We agree that, while working together as a Delegation to achieve our Mission, we:

1. respect diversity and are culturally sensitive;

We welcome and honour our diversity —gender, racial, sexual, life-style and personal history—and endeavour to continually deepen our understanding of each other’s cultures.

2. foster a culture of inclusion;

We encourage each other to be fully and naturally ourselves and we treat each other as equal partners.

3. co-lead and work together as a team;

We, variously, take the lead and encourage each other to lead and co-lead, making all crucial decisions by a consensus process. We strive to have a balanced workload.

4. value each other's knowledge and skills;

We seek each other’s specific area(s) of expertise in the pandemic and we encourage each other to employ and share our skills.

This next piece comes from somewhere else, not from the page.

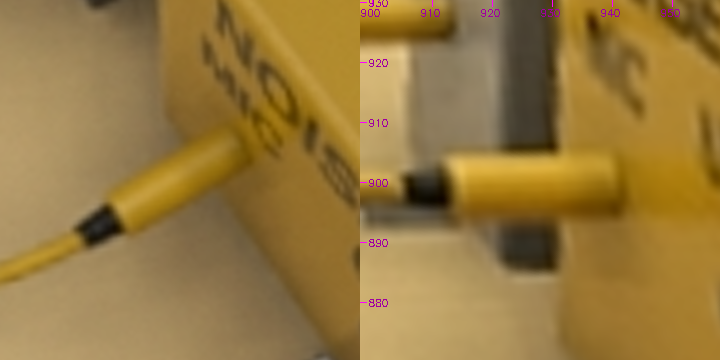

5. maintain integrity, professionalism and a high standard of ethics;

We are honest, friendly, respectful and collegial with each other.

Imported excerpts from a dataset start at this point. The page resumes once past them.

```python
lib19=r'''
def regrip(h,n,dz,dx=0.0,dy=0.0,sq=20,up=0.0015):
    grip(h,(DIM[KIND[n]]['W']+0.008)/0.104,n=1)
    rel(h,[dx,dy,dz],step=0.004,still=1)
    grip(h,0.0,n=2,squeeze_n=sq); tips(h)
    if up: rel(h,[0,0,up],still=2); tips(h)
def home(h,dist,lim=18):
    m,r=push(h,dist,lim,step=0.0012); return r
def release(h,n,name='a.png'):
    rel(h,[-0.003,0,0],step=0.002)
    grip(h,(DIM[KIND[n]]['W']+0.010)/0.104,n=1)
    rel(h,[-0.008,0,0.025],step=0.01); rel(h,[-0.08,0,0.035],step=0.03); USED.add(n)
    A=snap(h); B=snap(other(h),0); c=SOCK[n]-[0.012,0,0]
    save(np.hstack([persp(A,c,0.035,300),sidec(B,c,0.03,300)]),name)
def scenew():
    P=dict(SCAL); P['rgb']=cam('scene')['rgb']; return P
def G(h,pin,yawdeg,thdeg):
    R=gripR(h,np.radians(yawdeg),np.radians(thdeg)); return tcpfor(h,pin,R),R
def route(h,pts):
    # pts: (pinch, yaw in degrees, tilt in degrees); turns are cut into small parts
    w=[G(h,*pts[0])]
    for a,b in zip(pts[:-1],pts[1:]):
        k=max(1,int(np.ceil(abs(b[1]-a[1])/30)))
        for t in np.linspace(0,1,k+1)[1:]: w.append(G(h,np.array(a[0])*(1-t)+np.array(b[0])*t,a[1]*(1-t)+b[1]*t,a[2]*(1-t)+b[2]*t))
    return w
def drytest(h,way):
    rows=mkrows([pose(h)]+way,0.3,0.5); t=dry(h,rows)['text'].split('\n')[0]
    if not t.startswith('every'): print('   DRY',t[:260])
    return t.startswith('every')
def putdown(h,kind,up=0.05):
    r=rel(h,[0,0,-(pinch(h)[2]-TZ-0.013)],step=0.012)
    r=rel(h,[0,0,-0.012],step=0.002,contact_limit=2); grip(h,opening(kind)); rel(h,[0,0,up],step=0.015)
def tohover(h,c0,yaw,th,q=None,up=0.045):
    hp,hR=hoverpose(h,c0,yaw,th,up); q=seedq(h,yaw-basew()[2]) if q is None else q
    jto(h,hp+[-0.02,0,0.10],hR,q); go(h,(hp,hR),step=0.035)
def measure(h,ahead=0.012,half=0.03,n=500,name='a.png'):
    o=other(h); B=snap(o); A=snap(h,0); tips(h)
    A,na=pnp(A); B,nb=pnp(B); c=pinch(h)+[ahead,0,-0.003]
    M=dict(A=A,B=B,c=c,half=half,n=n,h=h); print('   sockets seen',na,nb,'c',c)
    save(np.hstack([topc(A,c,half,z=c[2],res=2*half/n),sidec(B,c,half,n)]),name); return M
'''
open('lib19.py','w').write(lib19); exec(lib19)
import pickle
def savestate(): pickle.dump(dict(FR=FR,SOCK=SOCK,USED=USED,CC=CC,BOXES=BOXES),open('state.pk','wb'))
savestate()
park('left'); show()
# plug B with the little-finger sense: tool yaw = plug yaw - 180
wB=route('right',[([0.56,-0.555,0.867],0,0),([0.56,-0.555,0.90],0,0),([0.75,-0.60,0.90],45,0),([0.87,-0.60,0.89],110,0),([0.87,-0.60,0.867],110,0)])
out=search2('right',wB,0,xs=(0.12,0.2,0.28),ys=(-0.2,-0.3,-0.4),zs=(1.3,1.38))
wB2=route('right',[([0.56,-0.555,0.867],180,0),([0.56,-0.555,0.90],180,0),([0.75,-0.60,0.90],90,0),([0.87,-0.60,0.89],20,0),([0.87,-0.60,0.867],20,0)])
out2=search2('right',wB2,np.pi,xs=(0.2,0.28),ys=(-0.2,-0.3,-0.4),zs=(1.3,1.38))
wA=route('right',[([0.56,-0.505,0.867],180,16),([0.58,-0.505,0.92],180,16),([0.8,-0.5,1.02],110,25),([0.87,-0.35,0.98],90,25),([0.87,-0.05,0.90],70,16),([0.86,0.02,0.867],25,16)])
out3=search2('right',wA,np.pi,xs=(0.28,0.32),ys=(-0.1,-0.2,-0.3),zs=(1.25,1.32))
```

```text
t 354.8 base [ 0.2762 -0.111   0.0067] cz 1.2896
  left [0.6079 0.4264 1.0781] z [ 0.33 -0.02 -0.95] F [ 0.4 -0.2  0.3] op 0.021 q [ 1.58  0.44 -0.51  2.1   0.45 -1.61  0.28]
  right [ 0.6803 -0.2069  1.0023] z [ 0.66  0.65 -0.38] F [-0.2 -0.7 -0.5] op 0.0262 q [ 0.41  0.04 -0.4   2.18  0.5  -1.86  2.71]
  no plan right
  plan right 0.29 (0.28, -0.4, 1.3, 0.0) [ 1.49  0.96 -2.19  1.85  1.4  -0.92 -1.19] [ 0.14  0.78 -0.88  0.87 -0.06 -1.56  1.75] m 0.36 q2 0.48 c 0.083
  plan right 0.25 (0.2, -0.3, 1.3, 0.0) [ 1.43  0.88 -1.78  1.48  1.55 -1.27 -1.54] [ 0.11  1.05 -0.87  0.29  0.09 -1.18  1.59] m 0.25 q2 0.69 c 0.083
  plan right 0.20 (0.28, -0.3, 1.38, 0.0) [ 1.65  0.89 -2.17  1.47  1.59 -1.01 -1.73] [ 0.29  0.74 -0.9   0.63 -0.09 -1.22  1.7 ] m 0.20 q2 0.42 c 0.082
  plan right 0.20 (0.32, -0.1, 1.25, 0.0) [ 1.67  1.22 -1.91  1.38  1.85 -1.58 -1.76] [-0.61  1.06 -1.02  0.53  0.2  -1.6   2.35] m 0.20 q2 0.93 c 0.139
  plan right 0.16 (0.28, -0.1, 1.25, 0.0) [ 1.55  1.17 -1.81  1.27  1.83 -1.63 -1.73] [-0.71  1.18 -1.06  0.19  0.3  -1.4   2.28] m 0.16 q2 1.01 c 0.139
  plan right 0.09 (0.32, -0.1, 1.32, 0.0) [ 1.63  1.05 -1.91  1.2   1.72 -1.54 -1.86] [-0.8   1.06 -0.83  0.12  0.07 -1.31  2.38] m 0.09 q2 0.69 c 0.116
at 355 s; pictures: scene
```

6. create a safe space for open dialogue;

Because we believe that every voice matters, we encourage each other’s candour, invite constructive and respectful disagreement and do not attack those who disagree.

7. communicate clearly and considerately;

We speak clearly, slowly and concisely, and we are considerate of those for whom English is a second language.

8. respect confidentiality;

We will not share information that is shared either as personal information or marked as confidential.

9. actively partcipate and contribute to the best of our abilities;

We will strive to balance workloads and encourage delegates to grow in their capacities.

10. engage passionately;

We welcome each other’s perspectives and passion.

11. and are accountable to ourselves, each other, the PCB and broader civil society.

We hold each other and ourselves accountable and take ownership of our failures and celebrate our successes.

[2] This document was contracted and funded by the UNAIDS Secretariat. It was written, based in part upon an existing Terms of Reference, in 2007/2008 by T. Richard Corcoran, consultant and former PCB NGO Delegate (2004-06), with input and support from a steering committee (consisting of PCB NGO Delegates and a representative of the UNAIDS Secretariat) and reviewed by advisors outside the NGO Delegation who were selected by the steering committee. Additions and changes to UNAIDS and Delegation processes and policies were revised in this document in October 2012 by the NGO Delegation and CF.

[3] UNAIDS considers gay men and other men who have sex with men, sex workers, transgender people, people who inject drugs and prisoners and other incarcerated people as the five main key population groups that are particularly vulnerable to HIV and frequently lack adequate access to services.